Covid-19 sürecinde psikolojik sağlık önemli
Uluslararası Kıbrıs Üniversitesi (UKÜ) Fen Edebiyat Fakültesi, Psikoloji Bölümü Öğretim Üyesi Yrd. Doç. Dr. Manolya Çalışır, bugüne kadar 171 milyondan fazla insanın koronavirüs hastalığı tanısı aldığını ve 3,5 milyondan fazla kişinin ise hayatını kaybettiğini belirterek, COVID-19 salgınının tıbbi, ekonomik ve sosyal zorluklarının yanı sıra pandemi nedeniyle oluşan psikolojik sağlığa yönelik ihtiyaçların da yadsınamaz olduğunu kaydetti.
Yrd. Doç. Dr.
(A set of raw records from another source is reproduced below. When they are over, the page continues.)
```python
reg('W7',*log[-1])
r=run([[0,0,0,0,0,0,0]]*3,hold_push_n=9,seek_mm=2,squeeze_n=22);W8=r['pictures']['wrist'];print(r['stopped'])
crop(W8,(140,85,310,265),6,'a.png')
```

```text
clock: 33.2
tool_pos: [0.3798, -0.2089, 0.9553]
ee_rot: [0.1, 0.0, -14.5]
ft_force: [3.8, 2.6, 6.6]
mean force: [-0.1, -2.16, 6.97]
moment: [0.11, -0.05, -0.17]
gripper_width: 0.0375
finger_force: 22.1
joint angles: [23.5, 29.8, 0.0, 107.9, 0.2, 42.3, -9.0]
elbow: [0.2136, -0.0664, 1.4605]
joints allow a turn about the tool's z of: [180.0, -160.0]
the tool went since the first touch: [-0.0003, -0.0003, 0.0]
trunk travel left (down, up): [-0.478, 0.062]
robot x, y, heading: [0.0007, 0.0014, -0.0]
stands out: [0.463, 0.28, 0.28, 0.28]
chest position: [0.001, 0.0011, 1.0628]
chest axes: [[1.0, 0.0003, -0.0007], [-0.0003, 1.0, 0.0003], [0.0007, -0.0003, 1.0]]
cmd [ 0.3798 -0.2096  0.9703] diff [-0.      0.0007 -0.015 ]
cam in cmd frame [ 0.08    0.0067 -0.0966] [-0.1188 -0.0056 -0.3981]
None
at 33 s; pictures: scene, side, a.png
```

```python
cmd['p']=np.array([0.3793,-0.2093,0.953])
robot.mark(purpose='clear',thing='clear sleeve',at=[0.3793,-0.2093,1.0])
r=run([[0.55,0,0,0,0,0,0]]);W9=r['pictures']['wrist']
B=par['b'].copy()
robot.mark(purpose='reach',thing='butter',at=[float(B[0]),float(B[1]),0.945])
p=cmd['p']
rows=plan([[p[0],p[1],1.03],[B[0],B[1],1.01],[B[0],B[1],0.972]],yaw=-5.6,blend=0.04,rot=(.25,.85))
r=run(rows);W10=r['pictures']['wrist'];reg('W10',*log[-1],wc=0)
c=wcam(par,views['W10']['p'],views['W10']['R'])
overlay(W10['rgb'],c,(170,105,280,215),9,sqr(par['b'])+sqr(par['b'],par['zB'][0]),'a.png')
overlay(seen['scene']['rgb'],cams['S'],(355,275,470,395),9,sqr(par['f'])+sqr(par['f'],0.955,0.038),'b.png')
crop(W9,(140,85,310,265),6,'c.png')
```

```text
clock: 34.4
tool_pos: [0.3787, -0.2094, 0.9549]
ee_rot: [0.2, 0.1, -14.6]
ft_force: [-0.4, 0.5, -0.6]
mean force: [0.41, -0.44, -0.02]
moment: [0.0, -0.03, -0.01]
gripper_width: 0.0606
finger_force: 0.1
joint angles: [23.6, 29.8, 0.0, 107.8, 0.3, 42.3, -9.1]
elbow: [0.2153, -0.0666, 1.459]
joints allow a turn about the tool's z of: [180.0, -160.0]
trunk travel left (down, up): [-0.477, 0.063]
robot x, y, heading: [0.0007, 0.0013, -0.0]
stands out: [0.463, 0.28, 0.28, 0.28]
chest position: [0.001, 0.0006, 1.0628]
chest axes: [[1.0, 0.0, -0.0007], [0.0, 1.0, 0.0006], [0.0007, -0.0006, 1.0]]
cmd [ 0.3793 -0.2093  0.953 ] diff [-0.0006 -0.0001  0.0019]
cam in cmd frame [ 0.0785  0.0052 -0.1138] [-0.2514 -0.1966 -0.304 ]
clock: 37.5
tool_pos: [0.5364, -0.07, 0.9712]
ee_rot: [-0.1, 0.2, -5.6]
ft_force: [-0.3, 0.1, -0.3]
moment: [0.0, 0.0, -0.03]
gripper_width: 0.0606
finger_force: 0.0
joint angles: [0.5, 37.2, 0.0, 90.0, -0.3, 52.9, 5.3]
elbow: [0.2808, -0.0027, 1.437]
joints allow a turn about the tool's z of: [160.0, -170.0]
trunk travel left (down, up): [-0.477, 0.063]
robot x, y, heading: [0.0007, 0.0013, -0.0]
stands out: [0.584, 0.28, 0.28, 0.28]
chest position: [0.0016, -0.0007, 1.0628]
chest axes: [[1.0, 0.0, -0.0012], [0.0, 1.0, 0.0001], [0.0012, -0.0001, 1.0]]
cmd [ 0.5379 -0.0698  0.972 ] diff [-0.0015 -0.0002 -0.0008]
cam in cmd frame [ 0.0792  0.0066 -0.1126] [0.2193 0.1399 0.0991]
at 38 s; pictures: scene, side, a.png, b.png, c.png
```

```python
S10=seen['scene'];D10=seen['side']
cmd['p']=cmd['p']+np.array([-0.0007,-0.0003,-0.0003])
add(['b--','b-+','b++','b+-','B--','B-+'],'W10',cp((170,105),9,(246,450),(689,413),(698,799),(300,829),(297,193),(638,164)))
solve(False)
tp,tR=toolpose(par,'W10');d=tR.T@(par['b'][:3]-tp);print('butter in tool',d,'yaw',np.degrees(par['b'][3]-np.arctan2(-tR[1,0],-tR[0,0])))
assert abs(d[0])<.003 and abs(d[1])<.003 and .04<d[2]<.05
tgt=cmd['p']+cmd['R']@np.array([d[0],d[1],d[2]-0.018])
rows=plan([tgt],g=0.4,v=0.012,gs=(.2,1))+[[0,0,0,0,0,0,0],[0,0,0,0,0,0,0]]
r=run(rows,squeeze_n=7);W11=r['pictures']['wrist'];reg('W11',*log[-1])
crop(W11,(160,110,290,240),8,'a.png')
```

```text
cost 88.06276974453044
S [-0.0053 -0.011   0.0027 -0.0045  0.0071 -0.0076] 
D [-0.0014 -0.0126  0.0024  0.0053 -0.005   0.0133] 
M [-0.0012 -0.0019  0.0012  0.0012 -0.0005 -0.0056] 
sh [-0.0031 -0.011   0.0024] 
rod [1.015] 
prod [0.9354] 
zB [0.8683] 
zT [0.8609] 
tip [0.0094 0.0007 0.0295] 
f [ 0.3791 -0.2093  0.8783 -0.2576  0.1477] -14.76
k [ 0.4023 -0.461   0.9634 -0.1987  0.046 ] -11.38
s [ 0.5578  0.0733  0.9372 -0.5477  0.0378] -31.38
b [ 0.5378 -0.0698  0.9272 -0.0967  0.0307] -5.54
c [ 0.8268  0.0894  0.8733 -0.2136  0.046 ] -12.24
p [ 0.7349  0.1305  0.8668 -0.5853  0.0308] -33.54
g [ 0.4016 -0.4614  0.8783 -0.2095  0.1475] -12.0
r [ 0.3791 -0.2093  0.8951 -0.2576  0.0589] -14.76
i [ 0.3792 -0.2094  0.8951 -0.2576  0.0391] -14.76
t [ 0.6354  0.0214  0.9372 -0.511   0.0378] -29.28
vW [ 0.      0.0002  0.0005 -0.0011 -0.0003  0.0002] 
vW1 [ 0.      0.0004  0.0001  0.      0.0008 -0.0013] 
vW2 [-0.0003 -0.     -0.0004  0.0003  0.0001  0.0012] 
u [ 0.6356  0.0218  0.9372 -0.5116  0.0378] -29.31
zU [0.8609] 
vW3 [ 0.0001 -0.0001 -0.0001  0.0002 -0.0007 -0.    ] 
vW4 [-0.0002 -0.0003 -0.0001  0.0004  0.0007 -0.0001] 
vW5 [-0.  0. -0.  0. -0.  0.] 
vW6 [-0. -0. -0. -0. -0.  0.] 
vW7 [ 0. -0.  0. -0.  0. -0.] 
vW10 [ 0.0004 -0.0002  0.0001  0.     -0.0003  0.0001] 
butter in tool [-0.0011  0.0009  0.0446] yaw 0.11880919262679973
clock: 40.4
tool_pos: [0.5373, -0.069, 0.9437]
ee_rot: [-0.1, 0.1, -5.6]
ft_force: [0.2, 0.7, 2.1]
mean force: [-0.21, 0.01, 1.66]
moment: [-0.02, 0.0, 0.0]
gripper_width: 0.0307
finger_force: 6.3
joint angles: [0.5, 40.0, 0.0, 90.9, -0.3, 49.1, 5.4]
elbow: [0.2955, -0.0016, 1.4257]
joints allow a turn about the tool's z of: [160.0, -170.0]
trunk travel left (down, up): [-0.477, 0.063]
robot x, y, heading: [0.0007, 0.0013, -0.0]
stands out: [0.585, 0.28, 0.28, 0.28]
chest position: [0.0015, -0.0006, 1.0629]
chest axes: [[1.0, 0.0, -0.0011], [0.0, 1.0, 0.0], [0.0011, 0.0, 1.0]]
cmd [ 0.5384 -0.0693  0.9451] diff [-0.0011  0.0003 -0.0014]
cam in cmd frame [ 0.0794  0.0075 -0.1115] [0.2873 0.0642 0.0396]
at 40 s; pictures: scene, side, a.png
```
Çalışır, salgına ilk müdahalelerin başlarda viroloji, epidemiyoloji ve moleküler biyoloji gibi hastane kaynaklarının temini ve korunmasına yönelik alanlarda ortaya çıktığını hatırlatarak, bunlarla birlikte COVID-19’a bağlı olarak oluşan psikolojik sağlık ihtiyaçlarının da gözetilmesinin önemine işaret etti.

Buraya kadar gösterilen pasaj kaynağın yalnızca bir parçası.